Forget M&A. Small banks could form cost-sharing alliances to shoulder the increasing regulatory burden and compete with larger rivals, according to a new report.
Banks can resist the pressure to merge by sharing infrastructure, including back-office functions and even branch space, while also focusing on strategic niches where they have advantages, according to the Global Banking Outlook for 2014 and 2015 released Monday by EY, formerly Ernst & Young.
The report argues that alliances between individual banks and across the industry would allow lenders to spend less money in areas where they offer little or no strategic advantage preserving their customers' account data, for instance and invest more in products and services where they could have an edge.
For the next two years, EY says, the pressure to increase return on equity will force banks to seek "revolutionary reform" of how they deploy their resources, according to Steven Lewis, EY's lead global banking analyst.
"[D]o smaller U.S. banks all need to have their own infrastructure or develop all products in house?" asks Lewis, who wrote Monday's report. "For some, consolidation may be the only viable solution, but others may be able to develop sustainable models by forming alliances with others."
The report offers an alternative to the gloomy merge-or-die vision for the future of community banks. Collaboration and specialization, it argues, can be an alternative to consolidation.
While collaboration between banks is common in certain areas, such as payments processing, Lewis predicts that banks will look to share back-office costs, possibly through the creation of industrywide utilities, while also outsourcing more administrative and recordkeeping tasks.
Retail banks, for instance, could look to create a master database in which all customer accounts would be stored in a central utility. Banks could also outsource customer compliance checks for know-your-customer and other anti-money laundering rules, for example to a single third-party utility, or create a central library that would provide customers' references and background checks.
Another alternative for smaller banks is to contract to use a company's existing back-end systems, Lewis says. Larger banks may be reluctant to share systems, but for small, newer banks it could be a means to save the cost of developing their own infrastructure from scratch.

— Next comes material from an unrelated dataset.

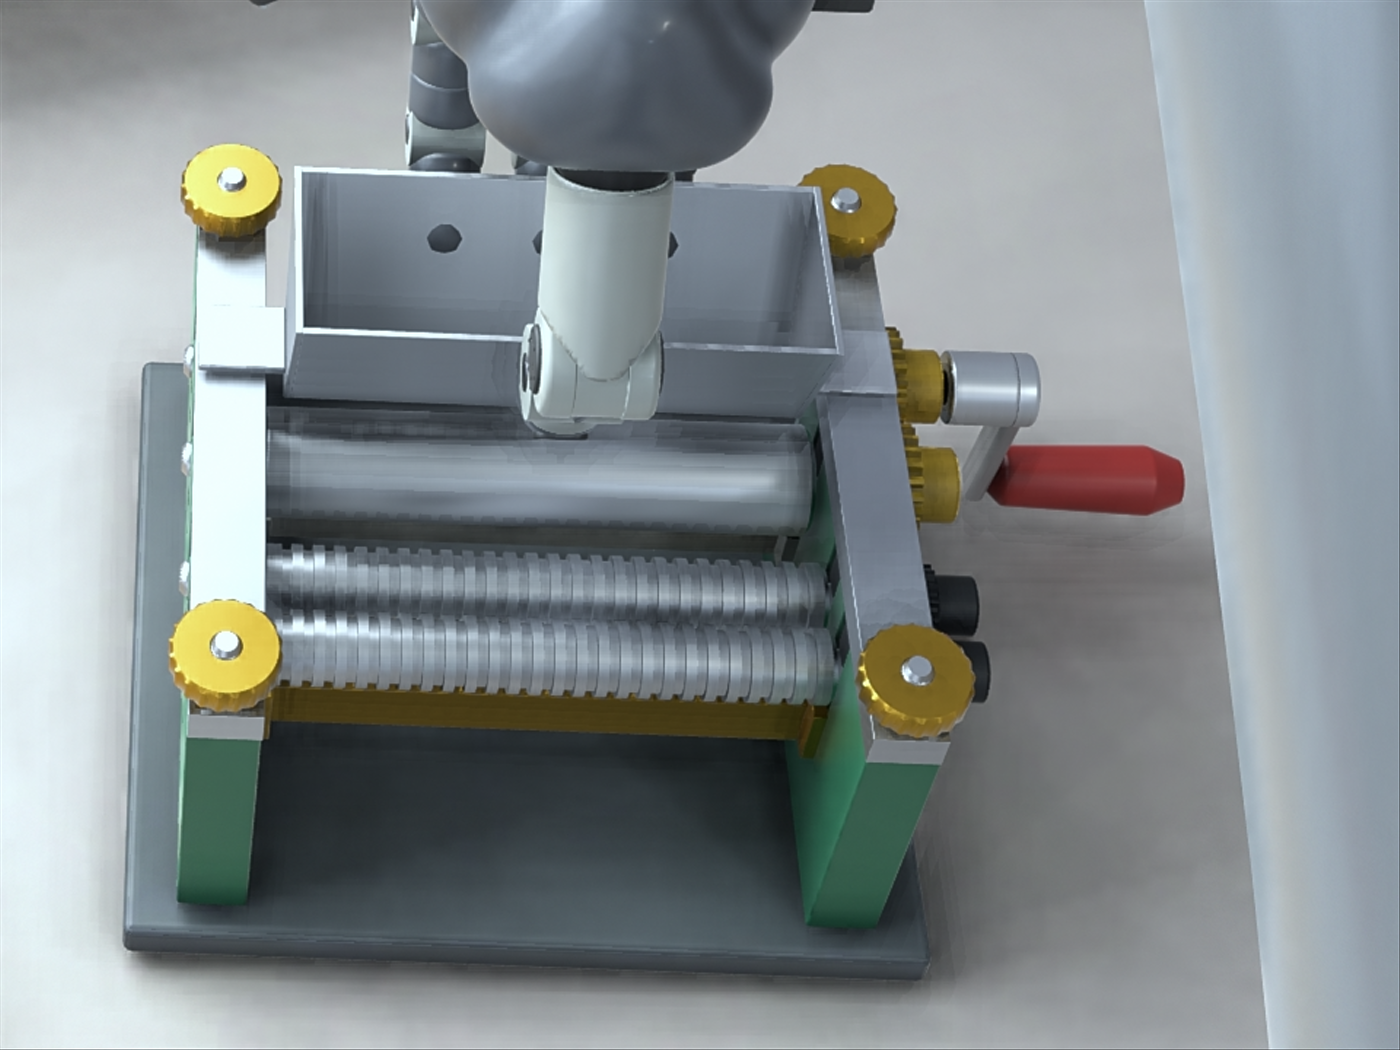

In addition, banks could lower occupancy costs and consolidate their real-estate footprints by sharing branch space, Lewis says. While he doesn't know of any branch-sharing arrangement in the U.S., Lewis thinks it could make sense, especially for small-town and rural banks.
"Not only is [branch-sharing] more efficient for the banks, but it provides customers with more choice and hopefully better service as a result," Lewis says. Branches could develop into a department-store model, where multiple brands have a presence in a single store, the EY report suggests.
Even larger banks could benefit from forming alliances, the report says. National lenders could partner with similar-sized foreign institutions, and global banks could opt for collaboration in order to enter new markets.
"The future business model may be universal banking, but it won't be solo banking," the report says.
In addition, the need to share the cost of infrastructure will become increasingly acute as information-technology expenses keep rising, the EY report says.
EY predicts that the current "immense" pressure on bank IT infrastructure will continue for the next two years, leading to increasing costs to maintain old systems and invest in new ones. The report cites a study by the research firm Celent forecasting 4% growth in IT cost for banks in the Americas, to $59.4 billion, in 2014. (The study did not provide figures for U.S. banks alone.)
Along with increasing IT costs, the next two years will see a continuing shift to a "digital first" model, in which banks develop their digital products first, rather than adapting existing products to digital or online platforms.
EY's banking outlook also reemphasizes the importance of data security and the risk to banks from data breaches. Thirty-five percent of retail customers said the most important thing they want from their primary financial-services company is to keep their personal information safe, according to a forthcoming survey of retail banking customers cited in Monday's report. Another 35% said it was keeping their financial information safe was the most important, and 31% said convenient access to automated teller machines and branches was most important.